Kisah pertama, ibu rumah tangga yang dulunya karyawati koperasi, suaminya pegawai BUMN, dan kini keduanya sudah purna. Pendidikan cukuplah, suaminya sarjana, anak-anaknya juga sarjana. Bulan ini tarif listrik naik drastis, apa komentarnya,”Listrik mahalnya minta ampun, naik terus, gara-gara, J*****jadi.....” tetangga tertawa karena biasa listrik tidak bayar, karena di PLN suaminya.

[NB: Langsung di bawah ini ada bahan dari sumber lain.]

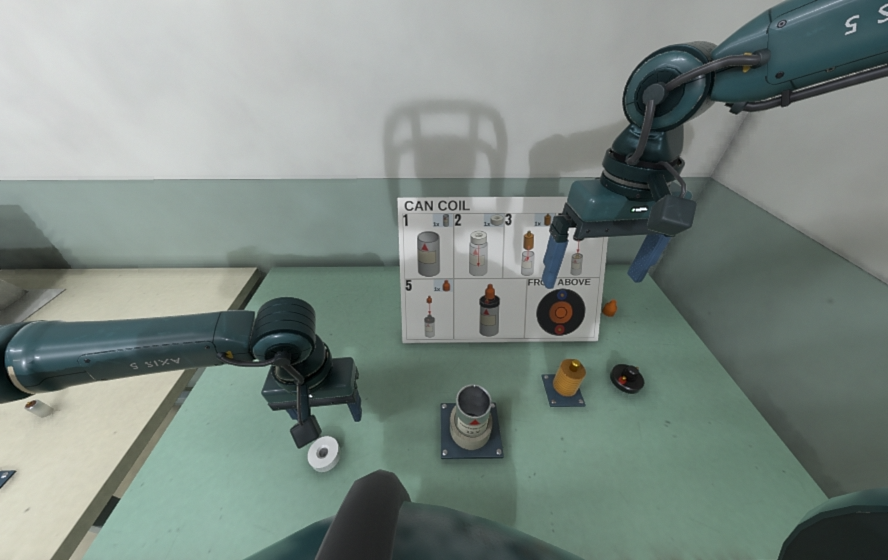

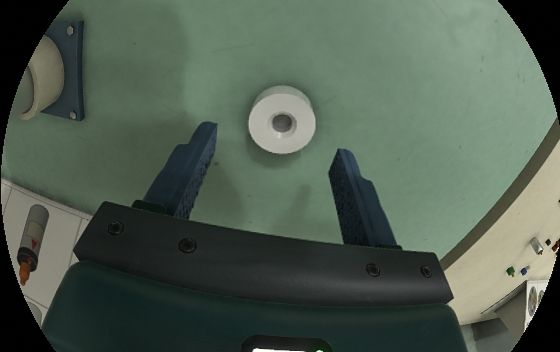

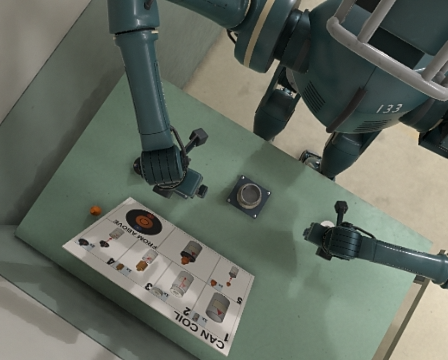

Kisah kedua, seorang kepala keluarga muda, nelayan rawa, pendidikan sekolah dasar, merantau pun hanya ke kebun kopi di Sumatera. Anak-anak masih kecil. Ketika tetangganya mengatakan harga-harga naik, ia menjawab, “Kalian sudah enak puluhan tahun, baru ngerasakan saudaramu yang di Papua, Sumatera, baru kali ini merasakan semurah yang kalian katakan mahal itu...”Ia paham bahwa “mahal” harga di sini saat ini karena untuk membuat harga di luar Jawa tidak setinggi waktu lalu.

Berkaitan dengan komentar di atas. Soal Revolusi Mental, ada apa, seolah tidak terdengar gaungnya, tidak terasa manfaatnya, atau sudah ada, namun tidak kerasa karena saking banyaknya masalah? Satu yang pasti, kepentingan terlalu banyak berbicara.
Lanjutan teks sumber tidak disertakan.